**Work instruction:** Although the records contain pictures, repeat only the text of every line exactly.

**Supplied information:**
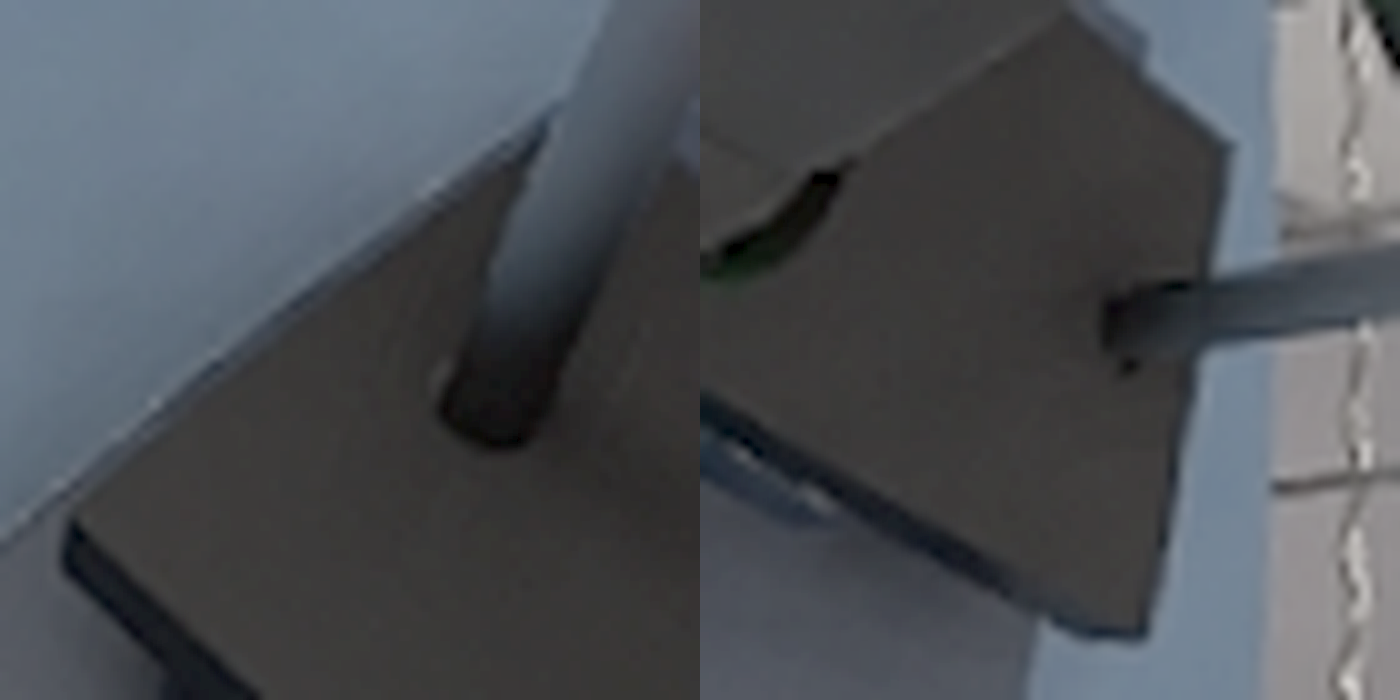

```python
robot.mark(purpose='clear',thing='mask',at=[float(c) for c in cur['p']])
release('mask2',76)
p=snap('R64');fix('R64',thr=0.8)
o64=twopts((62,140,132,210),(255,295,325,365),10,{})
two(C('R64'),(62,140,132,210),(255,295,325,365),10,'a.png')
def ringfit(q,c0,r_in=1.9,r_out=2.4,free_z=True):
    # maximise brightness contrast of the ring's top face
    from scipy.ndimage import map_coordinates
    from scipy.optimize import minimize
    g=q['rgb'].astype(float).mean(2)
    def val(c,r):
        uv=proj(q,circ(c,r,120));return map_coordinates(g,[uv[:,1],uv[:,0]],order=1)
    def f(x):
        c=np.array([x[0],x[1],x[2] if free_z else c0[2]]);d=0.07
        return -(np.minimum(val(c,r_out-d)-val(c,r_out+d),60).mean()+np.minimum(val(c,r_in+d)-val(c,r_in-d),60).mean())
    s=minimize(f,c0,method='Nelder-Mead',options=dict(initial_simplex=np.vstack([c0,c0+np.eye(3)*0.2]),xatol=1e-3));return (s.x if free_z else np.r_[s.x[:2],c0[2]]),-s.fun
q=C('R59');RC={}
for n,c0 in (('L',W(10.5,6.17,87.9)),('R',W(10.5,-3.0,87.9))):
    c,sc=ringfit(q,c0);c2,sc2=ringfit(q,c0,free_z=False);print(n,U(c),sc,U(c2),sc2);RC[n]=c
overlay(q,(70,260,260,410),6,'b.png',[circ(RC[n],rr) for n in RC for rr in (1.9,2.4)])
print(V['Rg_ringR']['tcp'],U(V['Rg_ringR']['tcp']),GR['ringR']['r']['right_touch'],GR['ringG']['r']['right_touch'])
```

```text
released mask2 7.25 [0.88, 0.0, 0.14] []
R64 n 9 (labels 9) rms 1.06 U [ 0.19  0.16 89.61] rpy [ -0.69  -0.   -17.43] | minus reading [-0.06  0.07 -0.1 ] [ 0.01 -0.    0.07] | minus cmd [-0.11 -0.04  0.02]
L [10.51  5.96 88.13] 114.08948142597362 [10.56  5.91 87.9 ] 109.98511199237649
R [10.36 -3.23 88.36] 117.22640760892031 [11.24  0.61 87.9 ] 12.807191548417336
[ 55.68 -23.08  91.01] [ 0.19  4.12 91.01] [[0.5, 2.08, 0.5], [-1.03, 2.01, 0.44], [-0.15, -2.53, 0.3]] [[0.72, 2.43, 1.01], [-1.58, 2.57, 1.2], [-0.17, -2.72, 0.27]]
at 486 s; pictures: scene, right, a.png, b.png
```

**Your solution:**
```python
robot.mark(purpose='clear',thing='mask',at=[float(c) for c in cur['p']])
release('mask2',76)
p=snap('R64');fix('R64',thr=0.8)
o64=twopts((62,140,132,210),(255,295,325,365),10,{})
two(C('R64'),(62,140,132,210),(255,295,325,365),10,'a.png')
def ringfit(q,c0,r_in=1.9,r_out=2.4,free_z=True):
    # maximise brightness contrast of the ring's top face
    from scipy.ndimage import map_coordinates
    from scipy.optimize import minimize
    g=q['rgb'].astype(float).mean(2)
    def val(c,r):
        uv=proj(q,circ(c,r,120));return map_coordinates(g,[uv[:,1],uv[:,0]],order=1)
    def f(x):
        c=np.array([x[0],x[1],x[2] if free_z else c0[2]]);d=0.07
        return -(np.minimum(val(c,r_out-d)-val(c,r_out+d),60).mean()+np.minimum(val(c,r_in+d)-val(c,r_in-d),60).mean())
    s=minimize(f,c0,method='Nelder-Mead',options=dict(initial_simplex=np.vstack([c0,c0+np.eye(3)*0.2]),xatol=1e-3));return (s.x if free_z else np.r_[s.x[:2],c0[2]]),-s.fun
q=C('R59');RC={}
for n,c0 in (('L',W(10.5,6.17,87.9)),('R',W(10.5,-3.0,87.9))):
    c,sc=ringfit(q,c0);c2,sc2=ringfit(q,c0,free_z=False);print(n,U(c),sc,U(c2),sc2);RC[n]=c
overlay(q,(70,260,260,410),6,'b.png',[circ(RC[n],rr) for n in RC for rr in (1.9,2.4)])
print(V['Rg_ringR']['tcp'],U(V['Rg_ringR']['tcp']),GR['ringR']['r']['right_touch'],GR['ringG']['r']['right_touch'])
```

```text
released mask2 7.25 [0.88, 0.0, 0.14] []
R64 n 9 (labels 9) rms 1.06 U [ 0.19  0.16 89.61] rpy [ -0.69  -0.   -17.43] | minus reading [-0.06  0.07 -0.1 ] [ 0.01 -0.    0.07] | minus cmd [-0.11 -0.04  0.02]
L [10.51  5.96 88.13] 114.08948142597362 [10.56  5.91 87.9 ] 109.98511199237649
R [10.36 -3.23 88.36] 117.22640760892031 [11.24  0.61 87.9 ] 12.807191548417336
[ 55.68 -23.08  91.01] [ 0.19  4.12 91.01] [[0.5, 2.08, 0.5], [-1.03, 2.01, 0.44], [-0.15, -2.53, 0.3]] [[0.72, 2.43, 1.01], [-1.58, 2.57, 1.2], [-0.17, -2.72, 0.27]]
at 486 s; pictures: scene, right, a.png, b.png
```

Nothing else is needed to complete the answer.